On April 19th the work of local Rocky Point artist Kathleen Kerr will be highlighted at the Munro Art Gallery at the Sonoran Sun Resort. The show is entitled "Entrances and Exits" and will consist of 30 new paintings, all originals, as well as 15 photos. Mrs. Kerr is a 10-year resident of Rocky Point and her paintings capture the magical essence of our habitat. The works of Mrs. Kerr possess a rare kinetic energy and capture the mysterious elements hidden within our sunsets and evanescent ocean vistas. Her bold primary colors explode across her canvases. But the real theme of her artworks is the endless process of creation itself and the brief entrances and exits we make into the world of insight. 


Interviewer:  Your show includes a variety of genres, including both paintings and photographs, entitled Seaside Imaginings, Vibrant Abstracts, and The San Miguel Photographs. Do all of these works possess a unifying thread or theme?


Kerr: As the title of the show suggests, all these works explore the mysteries inherent in the Rocky Point and Sonoran landscapes. They all contain the kind of creative tension that always exists in nature.  My hope in these works is to attempt to capture the inherent dynamism in nature, both its changes and its permanence. 


Interviewer: Your paintings seem to explode into the viewer's eyes. You portray a world of swirling shells and suns and sand and vibrant colors that seem to be seeking some kind of connection and harmony. Whether it's the vibrant exploding colors of the abstract Ocean Flower or the mystical swirling shapes and muted colors of The Seaside Imaginings Group, such as the painting Underwater Gallery, you excite and challenge your viewers to try to make sense of it all.


Kerr: Yes. That's exactly what I'm trying to do. I want my paintings to create the kind of freedom and dynamism and openness that invites the viewer to visual exploration. My hope is that these works will allows individual viewers to construct the harmonies and to resolve the tensions in the paintings and to be part of the creative process itself. That's the excitement of art, the excitement in nature, the excitement in life. I'm always trying to capture that essence.


Interviewer: In the Seaside Imaginings group, solid objects like shells and sand dollars seem to swirl through a world gyrating shapes and open spaces. 


Kerr: I love watching tide pools. In a seaside tide pool, shells and other marine objects serve as solid sanctuaries, as little life abodes, amidst the roars of clashing waves. Amidst this tumult, hidden life forms and essences emerge for a brief flash then hide back in the background, like an evasive sand crab. As artists and humans, we all get brief flashes of insight, flashing epiphanies of color and light just like the intense green flashes that occasionally appear amidst Rocky Point sunsets. But just a flash, then it's gone. The same effect can happen to the viewer of a painting who actively creates a meaning in the scene.
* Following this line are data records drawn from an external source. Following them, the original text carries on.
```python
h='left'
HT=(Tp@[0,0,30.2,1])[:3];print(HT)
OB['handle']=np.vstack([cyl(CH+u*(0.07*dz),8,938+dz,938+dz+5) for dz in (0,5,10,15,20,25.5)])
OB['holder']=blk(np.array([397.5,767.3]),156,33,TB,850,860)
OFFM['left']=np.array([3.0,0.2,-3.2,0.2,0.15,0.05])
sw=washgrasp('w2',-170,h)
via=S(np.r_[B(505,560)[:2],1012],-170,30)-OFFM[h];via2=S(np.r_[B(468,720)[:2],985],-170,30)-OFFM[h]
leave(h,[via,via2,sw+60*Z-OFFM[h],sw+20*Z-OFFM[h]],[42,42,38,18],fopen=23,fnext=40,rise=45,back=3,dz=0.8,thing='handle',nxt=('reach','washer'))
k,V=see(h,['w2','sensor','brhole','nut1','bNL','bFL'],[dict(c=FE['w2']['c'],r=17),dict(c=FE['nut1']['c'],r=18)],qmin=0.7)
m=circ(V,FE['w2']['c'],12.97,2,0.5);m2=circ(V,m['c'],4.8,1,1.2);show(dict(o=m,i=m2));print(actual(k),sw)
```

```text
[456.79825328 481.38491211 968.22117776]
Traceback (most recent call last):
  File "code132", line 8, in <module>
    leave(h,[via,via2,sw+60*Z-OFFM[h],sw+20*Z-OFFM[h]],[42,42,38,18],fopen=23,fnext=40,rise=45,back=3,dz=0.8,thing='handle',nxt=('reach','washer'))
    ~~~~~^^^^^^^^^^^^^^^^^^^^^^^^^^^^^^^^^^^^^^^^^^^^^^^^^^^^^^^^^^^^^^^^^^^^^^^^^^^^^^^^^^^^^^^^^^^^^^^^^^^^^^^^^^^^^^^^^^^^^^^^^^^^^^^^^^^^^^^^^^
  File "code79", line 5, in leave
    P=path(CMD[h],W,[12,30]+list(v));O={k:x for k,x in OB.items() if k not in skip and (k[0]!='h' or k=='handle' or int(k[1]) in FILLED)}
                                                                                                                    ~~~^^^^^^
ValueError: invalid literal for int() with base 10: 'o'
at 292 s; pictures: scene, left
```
They can have flashes of temporary and evolving insight, just like I do when I'm painting. Before I start, I make tentative plans. But as I start, the painting takes on a life of its own. I never know exactly where it's going to go. It's a magical process, the true joy of art.


Interviewer:  Your photographs seem at variance with your paintings. They have an understated, almost haunting sepia color tone. The photos are of an array of ancient Mexican scenes-chapels and churches and aqueducts and calvaros. Unlike the color and swirl of the paintings,  the photos convey ancient structures and architectures. How do they connect to the paintings?


Kerr: I photographed the scenes in the interiors of Mexico where life and civilization had once flourished. But over time the structures were mysteriously abandoned and left to the natural elements. While the paintings convey the mysteries of present creation, the photos hopefully convey the quiet majesty of the past, which remain a part of us. But all things in art and nature are created but eventually fade away.


Interviewer: Many of the photos show doors, seen both from the inside and the outside.


Kerr: Entrances and exits. We enter the art work, the old cathedral for a brief while, perhaps attain a brief glimpse of truth, then we must exit. It's the nature of art. It's the nature of life. Entrances and Exits. Nature, art, and life. That's what the exhibit attempts to convey.